USE IN SPECIFIC POPULATIONS

  • Pregnancy: A pregnancy exposure registry monitors pregnancy outcomes in women exposed to DUPIXENT during pregnancy. To enroll or obtain information call 1‑877‑311‑8972 or go to https://mothertobaby.org/ongoing-study/dupixent/. Available data from case reports and case series with DUPIXENT use in pregnant women have not identified a drug-associated risk of major birth defects, miscarriage or adverse maternal or fetal outcomes. Human IgG antibodies are known to cross the placental barrier; therefore, DUPIXENT may be transmitted from the mother to the developing fetus.
  • Lactation: There are no data on the presence of DUPIXENT in human milk, the effects on the breastfed infant, or the effects on milk production. Maternal IgG is known to be present in human milk. The developmental and health benefits of breastfeeding should be considered along with the mother’s clinical need for DUPIXENT and any potential adverse effects on the breastfed child from DUPIXENT or from the underlying maternal condition.

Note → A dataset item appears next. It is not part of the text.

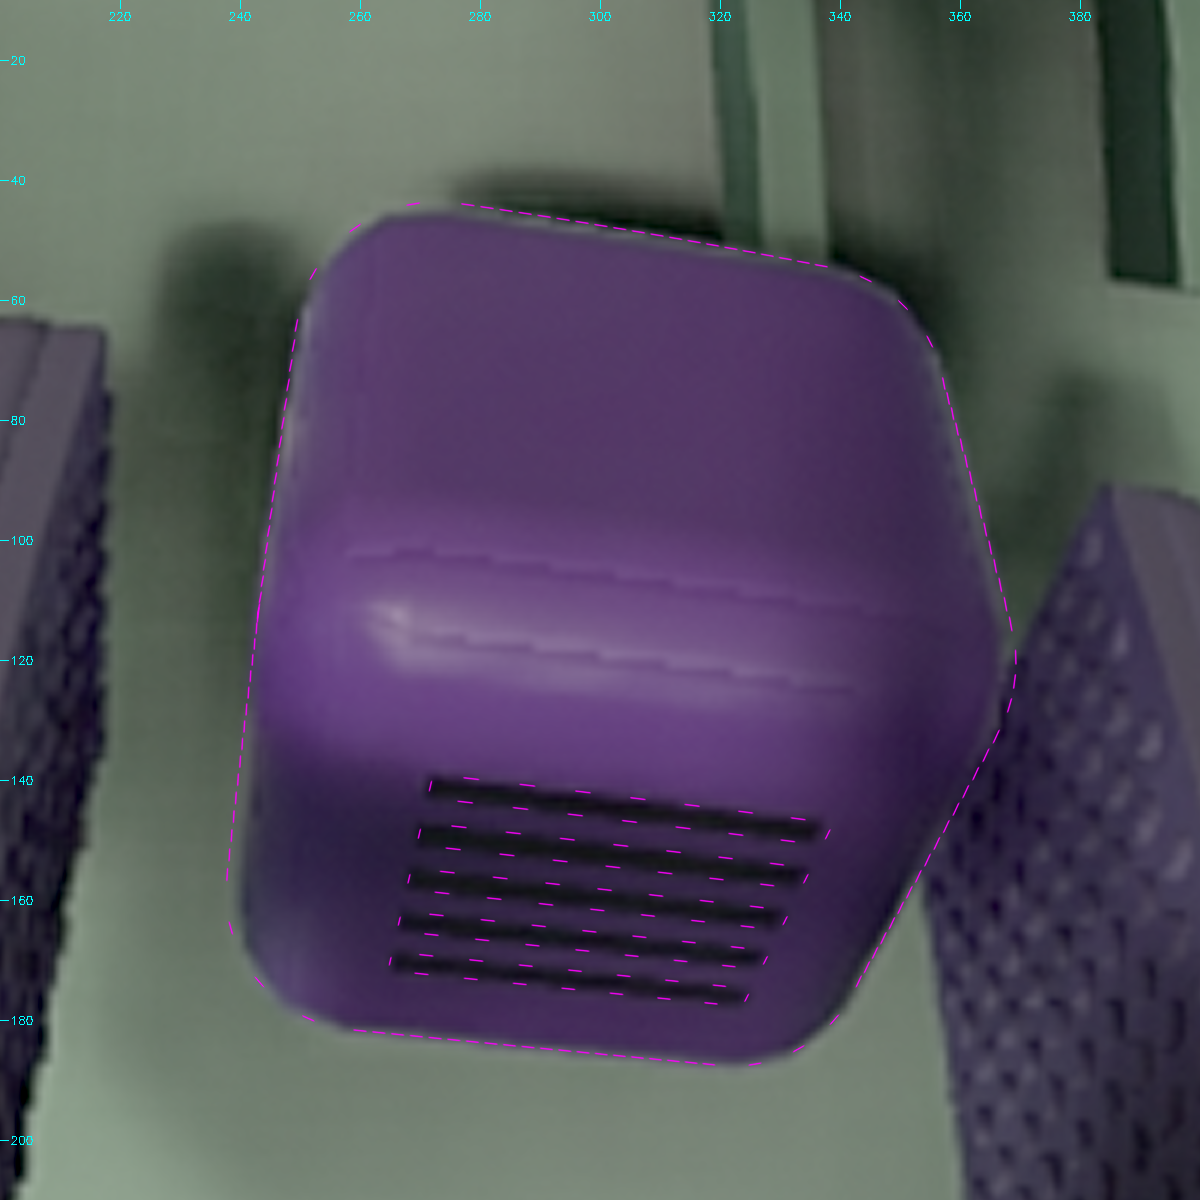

Please see accompanying full Prescribing Information.

Indications

Asthma: DUPIXENT is indicated as an add-on maintenance treatment of adult and pediatric patients aged 6 years and older with moderate-to-severe asthma characterized by an eosinophilic phenotype or with oral corticosteroid dependent asthma. Limitation of Use: DUPIXENT is not indicated for the relief of acute bronchospasm or status asthmaticus.

Chronic rhinosinusitis with nasal polyposis (CRSwNP): DUPIXENT is indicated as an add-on maintenance treatment in adult patients with inadequately controlled CRSwNP.

Atopic Dermatitis: DUPIXENT is indicated for the treatment of adult and pediatric patients aged 6 years and older with moderate-to-severe atopic dermatitis whose disease is not adequately controlled with topical prescription therapies or when those therapies are not advisable. DUPIXENT can be used with or without topical corticosteroids.